I appealed to the world community to pay attention to this problem in my first article published in the Moscow newspaper Kuranty in 1991, but there was no reaction. Then two more articles appeared in September of 1992 issues of Moscow News and The Baltimore Sun which resulted in my arrest for “divulging state secrets”. This was the beginning of my persecution by the Federal Service of Security of Russia – the successor to the KGB. These actions of the Chekists ignited a firestorm of protest in Russia and abroad, preventing the customary reprisals against dissidents. Still, in the year and a half that followed my first arrest and time spent in Lefortovo Prison, the investigation dragged on, and I was prevented from leaving Moscow, except under special approved circumstances. At first the authorities found they could not properly prosecute me, because all the previous laws on state secrecy passed out of existence, when the Soviet Union split up. A new and retroactive decree was drawn up, with the goal of prosecuting me and doling out exemplary punishment for the publication of an article without any technical or state secrets. My case went to trial. It was a secret trial, and no observers were permitted. After the first day in this kangaroo court, I decided I could not ethically allow myself to continue to participate in my own trial. Once more I was arrested and sent for a month to Matrosskaya Tishina, a maximum security prison with a nasty reputation. Ultimately the decision rested in the hands of the Attorney General of Russia, who dropped my case for lack of corpus delicti.
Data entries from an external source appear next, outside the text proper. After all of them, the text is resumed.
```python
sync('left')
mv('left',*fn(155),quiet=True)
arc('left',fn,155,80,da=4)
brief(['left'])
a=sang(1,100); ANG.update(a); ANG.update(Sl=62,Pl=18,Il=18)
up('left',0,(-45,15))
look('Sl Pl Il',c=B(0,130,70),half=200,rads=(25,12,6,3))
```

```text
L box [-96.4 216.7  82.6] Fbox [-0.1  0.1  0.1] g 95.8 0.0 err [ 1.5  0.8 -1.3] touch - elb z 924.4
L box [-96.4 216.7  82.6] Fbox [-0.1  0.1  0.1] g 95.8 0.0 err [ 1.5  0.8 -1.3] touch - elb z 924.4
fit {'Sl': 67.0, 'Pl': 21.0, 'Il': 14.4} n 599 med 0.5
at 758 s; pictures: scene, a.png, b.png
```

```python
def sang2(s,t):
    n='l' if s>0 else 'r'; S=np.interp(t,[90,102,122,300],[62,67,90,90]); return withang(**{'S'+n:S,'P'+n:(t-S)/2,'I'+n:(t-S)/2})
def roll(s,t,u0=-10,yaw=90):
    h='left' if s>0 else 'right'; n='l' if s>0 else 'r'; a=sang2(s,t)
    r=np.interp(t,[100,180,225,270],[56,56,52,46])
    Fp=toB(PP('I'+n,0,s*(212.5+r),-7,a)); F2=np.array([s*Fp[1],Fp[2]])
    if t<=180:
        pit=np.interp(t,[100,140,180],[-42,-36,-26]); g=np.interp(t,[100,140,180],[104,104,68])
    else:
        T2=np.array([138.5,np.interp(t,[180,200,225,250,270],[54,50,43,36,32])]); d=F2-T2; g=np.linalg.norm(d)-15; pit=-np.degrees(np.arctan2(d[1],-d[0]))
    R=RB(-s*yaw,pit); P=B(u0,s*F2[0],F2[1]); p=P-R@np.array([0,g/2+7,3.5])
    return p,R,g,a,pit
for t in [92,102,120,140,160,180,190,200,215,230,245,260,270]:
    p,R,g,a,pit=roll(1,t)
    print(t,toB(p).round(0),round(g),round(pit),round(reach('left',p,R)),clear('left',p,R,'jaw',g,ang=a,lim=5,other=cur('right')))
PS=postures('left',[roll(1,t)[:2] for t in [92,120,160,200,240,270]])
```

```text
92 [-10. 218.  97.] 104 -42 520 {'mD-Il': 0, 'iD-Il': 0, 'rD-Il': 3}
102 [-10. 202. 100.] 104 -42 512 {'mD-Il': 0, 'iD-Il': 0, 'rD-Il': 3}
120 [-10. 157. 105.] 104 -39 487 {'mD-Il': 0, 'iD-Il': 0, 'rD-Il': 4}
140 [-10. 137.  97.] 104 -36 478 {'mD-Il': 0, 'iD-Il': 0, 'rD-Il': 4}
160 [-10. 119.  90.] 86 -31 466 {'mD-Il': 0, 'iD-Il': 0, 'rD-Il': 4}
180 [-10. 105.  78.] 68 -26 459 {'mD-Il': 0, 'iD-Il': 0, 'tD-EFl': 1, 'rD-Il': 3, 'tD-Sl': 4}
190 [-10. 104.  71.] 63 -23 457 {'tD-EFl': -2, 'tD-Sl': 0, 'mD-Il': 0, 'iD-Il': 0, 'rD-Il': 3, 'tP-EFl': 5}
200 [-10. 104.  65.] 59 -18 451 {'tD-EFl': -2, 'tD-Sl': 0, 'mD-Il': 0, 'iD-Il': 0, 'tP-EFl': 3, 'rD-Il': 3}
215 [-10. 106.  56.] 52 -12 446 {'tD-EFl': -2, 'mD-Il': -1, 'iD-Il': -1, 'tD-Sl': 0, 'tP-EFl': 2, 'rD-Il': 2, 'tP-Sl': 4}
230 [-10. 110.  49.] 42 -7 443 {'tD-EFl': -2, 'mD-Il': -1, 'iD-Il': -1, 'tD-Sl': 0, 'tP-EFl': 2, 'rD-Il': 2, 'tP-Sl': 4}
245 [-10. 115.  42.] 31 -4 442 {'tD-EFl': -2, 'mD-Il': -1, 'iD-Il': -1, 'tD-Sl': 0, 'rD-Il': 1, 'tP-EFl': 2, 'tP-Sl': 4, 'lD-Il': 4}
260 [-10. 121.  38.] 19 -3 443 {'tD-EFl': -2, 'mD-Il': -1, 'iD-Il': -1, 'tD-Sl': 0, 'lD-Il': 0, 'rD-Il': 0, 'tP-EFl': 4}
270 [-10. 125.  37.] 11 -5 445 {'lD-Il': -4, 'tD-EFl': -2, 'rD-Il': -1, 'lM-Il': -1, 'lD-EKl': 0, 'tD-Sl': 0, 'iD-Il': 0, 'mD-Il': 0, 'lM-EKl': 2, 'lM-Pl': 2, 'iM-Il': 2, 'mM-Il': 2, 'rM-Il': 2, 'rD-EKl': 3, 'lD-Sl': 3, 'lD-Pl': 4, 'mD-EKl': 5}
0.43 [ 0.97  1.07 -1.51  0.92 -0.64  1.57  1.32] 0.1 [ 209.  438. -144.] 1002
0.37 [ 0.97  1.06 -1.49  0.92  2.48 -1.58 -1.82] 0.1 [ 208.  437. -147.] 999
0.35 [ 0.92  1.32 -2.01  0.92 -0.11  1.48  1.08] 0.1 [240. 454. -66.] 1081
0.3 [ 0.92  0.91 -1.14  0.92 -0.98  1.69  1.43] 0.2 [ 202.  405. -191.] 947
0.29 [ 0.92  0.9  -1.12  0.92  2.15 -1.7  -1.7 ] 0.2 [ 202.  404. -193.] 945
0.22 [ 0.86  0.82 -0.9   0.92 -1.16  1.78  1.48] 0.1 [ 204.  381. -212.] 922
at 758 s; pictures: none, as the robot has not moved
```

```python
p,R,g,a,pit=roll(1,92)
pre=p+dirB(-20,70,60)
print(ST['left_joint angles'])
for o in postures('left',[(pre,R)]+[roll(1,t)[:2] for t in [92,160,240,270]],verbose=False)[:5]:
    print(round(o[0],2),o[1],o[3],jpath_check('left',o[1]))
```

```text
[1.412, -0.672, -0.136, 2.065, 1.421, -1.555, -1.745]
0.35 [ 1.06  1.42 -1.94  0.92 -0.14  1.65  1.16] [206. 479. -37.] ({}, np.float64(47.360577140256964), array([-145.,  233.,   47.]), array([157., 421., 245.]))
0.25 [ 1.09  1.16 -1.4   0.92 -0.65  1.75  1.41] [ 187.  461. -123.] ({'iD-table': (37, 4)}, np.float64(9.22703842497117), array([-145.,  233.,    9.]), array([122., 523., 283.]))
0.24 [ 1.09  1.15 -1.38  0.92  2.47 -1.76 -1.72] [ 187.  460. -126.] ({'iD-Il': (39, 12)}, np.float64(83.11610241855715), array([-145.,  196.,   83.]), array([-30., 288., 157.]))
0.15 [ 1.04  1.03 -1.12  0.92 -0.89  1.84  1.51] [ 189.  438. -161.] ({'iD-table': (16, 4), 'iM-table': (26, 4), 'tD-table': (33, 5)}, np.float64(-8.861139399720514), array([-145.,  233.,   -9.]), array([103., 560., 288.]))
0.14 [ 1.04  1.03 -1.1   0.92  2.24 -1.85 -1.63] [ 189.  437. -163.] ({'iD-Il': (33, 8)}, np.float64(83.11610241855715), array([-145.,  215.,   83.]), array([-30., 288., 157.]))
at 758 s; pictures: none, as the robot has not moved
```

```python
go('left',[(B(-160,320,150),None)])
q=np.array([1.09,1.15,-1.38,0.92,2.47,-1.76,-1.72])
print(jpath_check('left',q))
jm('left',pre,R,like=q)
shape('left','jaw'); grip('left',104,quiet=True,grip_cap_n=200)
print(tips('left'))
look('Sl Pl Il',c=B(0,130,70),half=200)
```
In the end, the Chekists’ investigation of my case played out badly for them. They attached more than 60 secret and top secret documents, related to the development of chemical weapons in Russia, to my case for the indictment. I copied these out legally during my study of the case materials in the Russian equivalent of the discovery process. Fifty one of them are attached to this book in the Annexes. From these documents it is possible to get some idea of how the Novichok program for the development of binary chemical weapons was going in the Soviet Union, then in Russia.
After his nomination for the Nobel Peace Prize and Russia’s signing of the Agreement on the Nonproduction and Elimination of Chemical Weapons (CWC) on September 23, 1989, by Edward Shevardnadze, Mikhail Gorbachev, the President of Soviet Union and First Secretary of the Central Committee of the CPSU signed Resolution no 844-186 of the Central Committee of CPSU and Council of Ministers of USSR on October 6, 1989, sanctioning the start up of the binary weapons program. Already a Nobel Peace Prize laureate, Gorbachev on April 23, 1991 awarded the Lenin Prize to the leaders of the military chemical complex for the successful development, testing and production of these arms. Despite the fall of the Communist regime, the Novichok program continued up until the end of 1992, and possibly after that.
Despite of my revelations and the ratification of the CWC by Russia, the Novichok program was not put under international control, and agents A-230, A-232 and their precursors and the binary components are not on the list of controlled compounds of CWC. This is very troubling because there are no guarantees that Russia isn’t continuing such secret programs. These are all extremely compelling reasons for amending the CWC to include these chemicals, but nothing has been done about it. I am sure I am not the only person who has noticed that these loopholes that were written into the CWC could very well have been built in intentionally.